Wall Street Traders Used Chat Rooms To Rig Treasury Auctions, Federal Lawsuit Alleges

Friday, November 17, 2017
By Paul Martin

by Tyler Durden
ZeroHedge.com
Nov 17, 2017

Over the past several months, as we followed HSBC’s currency scandal involving trader Mark Johnson who netted his firm $8 million in illicit profits by front-running a $3.5 billion client order, we frequently noted that Johnson was nothing more than a convenient scapegoat for a global financial industry that is rife with similar front-running scams that go unnoticed.

That said, to our complete ‘shock’ the NY Post today highlights another front-running scam allegedly perpetrated by Wall Street’s finest at the expense of their clients. According to new documents published in a class action lawsuit filed by a number pension funds and wealthy individual investors, some of Wall Street’s largest primary dealers in the U.S. Treasury market habitually, and illegally, shared client orders via online chat rooms to order to game Treasury auctions.

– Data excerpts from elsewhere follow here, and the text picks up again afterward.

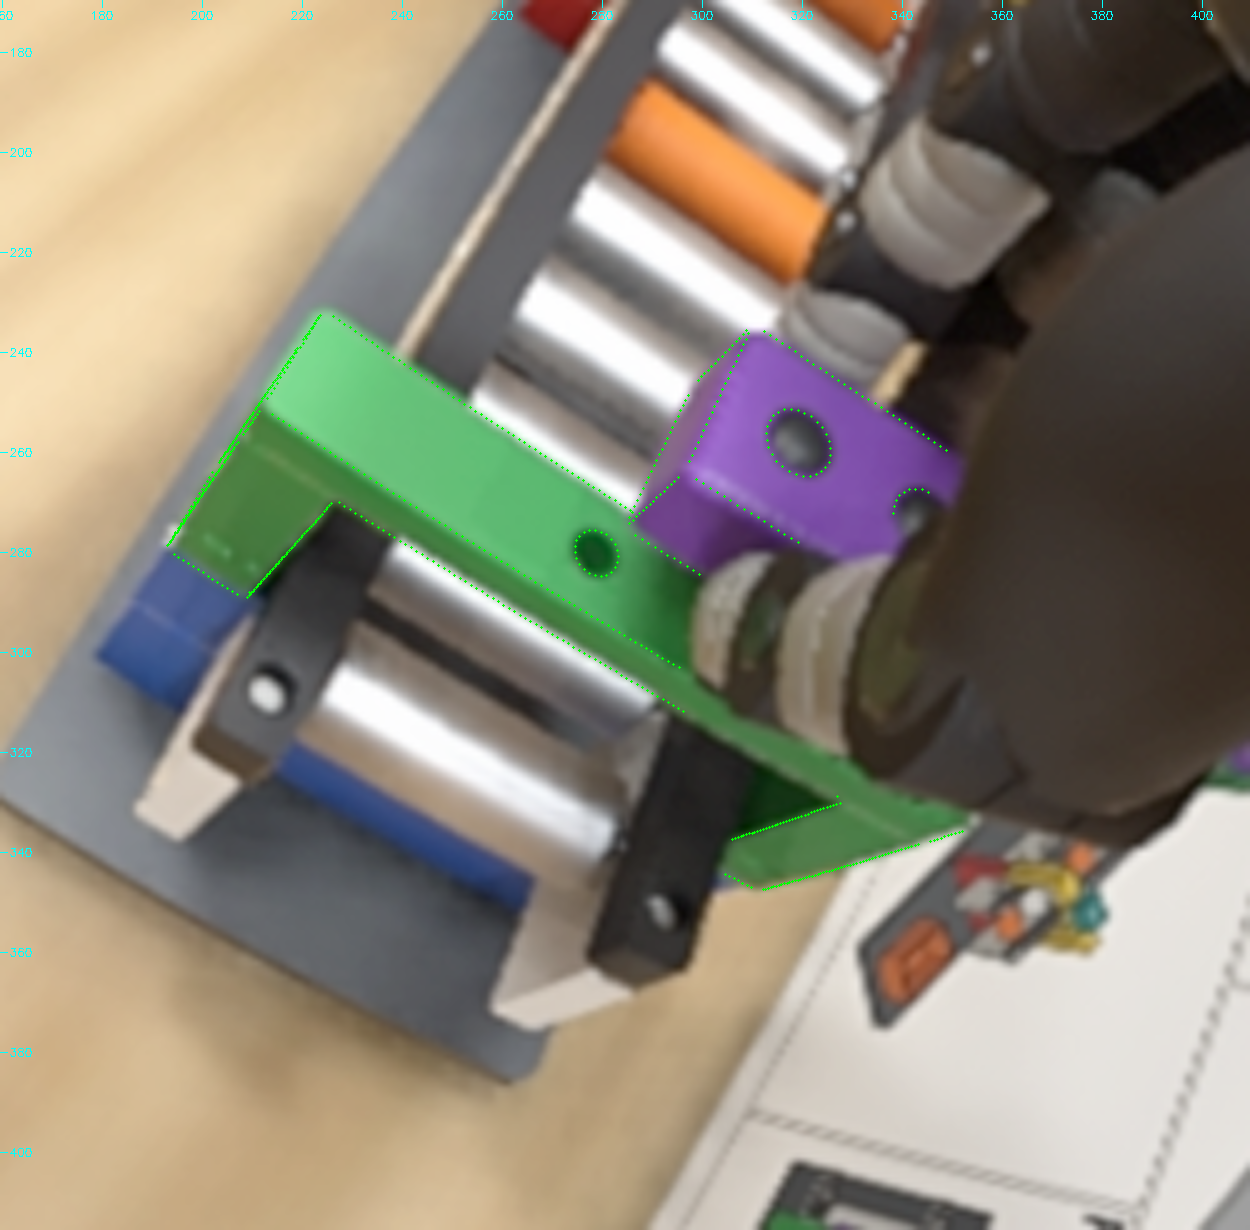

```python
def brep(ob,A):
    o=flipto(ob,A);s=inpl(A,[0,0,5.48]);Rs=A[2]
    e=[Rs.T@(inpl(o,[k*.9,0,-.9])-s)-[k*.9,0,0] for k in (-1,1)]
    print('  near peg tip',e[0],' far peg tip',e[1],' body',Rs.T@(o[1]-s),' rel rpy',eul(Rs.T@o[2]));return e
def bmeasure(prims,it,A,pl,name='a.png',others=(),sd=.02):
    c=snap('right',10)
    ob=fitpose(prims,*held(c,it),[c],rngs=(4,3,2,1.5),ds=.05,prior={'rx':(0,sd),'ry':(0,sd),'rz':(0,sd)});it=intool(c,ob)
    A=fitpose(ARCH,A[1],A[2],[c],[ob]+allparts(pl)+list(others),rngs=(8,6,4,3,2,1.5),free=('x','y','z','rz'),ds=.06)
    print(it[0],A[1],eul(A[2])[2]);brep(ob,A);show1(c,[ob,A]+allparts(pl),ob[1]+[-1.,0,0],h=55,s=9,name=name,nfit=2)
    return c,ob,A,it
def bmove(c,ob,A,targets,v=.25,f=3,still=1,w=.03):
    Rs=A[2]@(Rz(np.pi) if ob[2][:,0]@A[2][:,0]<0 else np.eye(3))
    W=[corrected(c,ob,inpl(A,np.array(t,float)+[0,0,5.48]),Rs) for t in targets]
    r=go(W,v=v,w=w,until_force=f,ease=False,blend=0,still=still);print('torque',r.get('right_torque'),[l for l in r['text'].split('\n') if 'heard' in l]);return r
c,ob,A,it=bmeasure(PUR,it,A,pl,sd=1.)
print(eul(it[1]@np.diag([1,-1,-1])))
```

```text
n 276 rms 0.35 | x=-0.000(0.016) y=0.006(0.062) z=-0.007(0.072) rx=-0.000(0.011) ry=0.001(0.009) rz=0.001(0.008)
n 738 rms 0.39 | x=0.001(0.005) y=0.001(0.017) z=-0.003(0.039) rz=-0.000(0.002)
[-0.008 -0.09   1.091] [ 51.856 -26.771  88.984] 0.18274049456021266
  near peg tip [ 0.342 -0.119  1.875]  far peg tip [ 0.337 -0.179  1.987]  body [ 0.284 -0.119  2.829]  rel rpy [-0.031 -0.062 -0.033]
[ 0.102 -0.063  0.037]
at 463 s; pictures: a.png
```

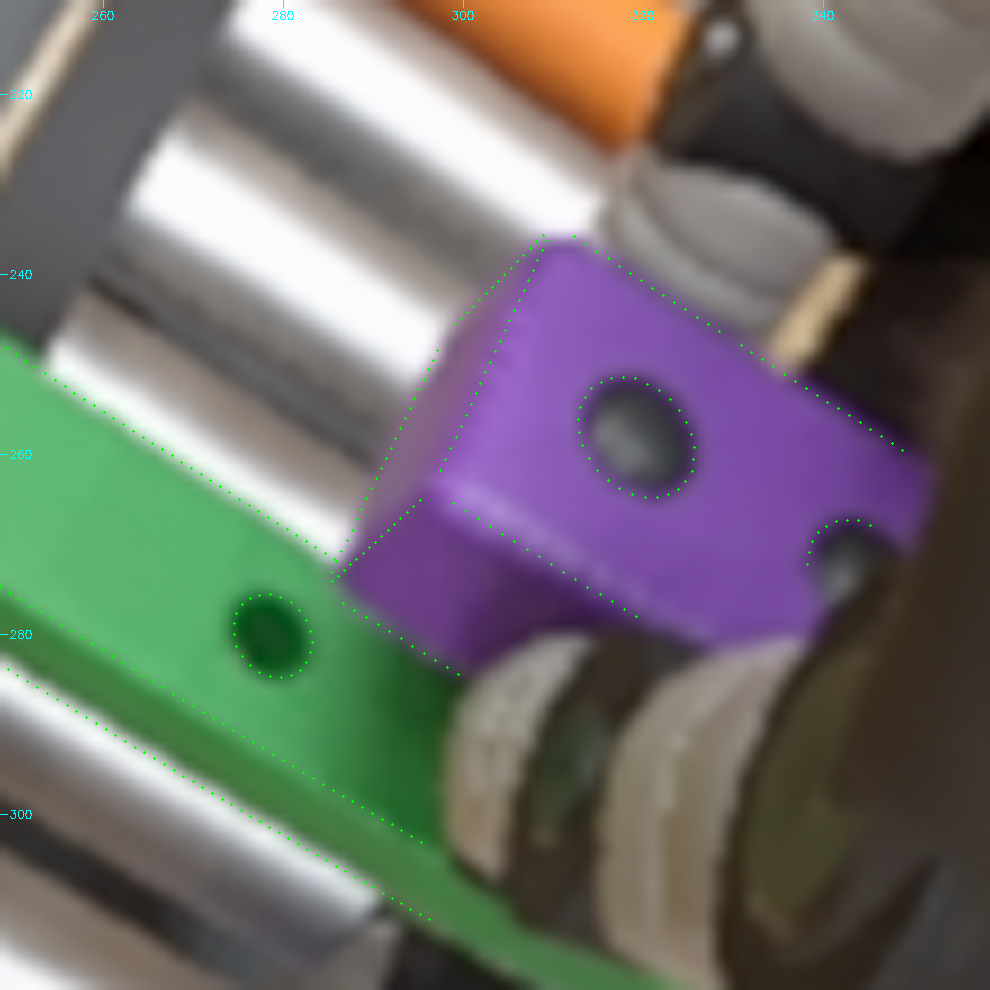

Wall Street banks secretly shared client information in online chat rooms in order to rig auctions for the $14 trillion US Treasurys market, according to an explosive lawsuit filed in Manhattan federal court on Wednesday.

The move wrongly fattened the banks’ profits and picked profits from clients, the suit claims.

The new accusations, leveled by several pension funds and wealthy individual investors, are contained in an expanded class-action suit originally filed in July 2015 — and include an unusual twist: Some of the evidence came from confidential informants and one of the banks sued in the earlier action.

That bank is now cooperating with the plaintiffs in the massive civil action, and is providing an in-depth look into how Wall Street allegedly conspired to rig Treasury bond trades.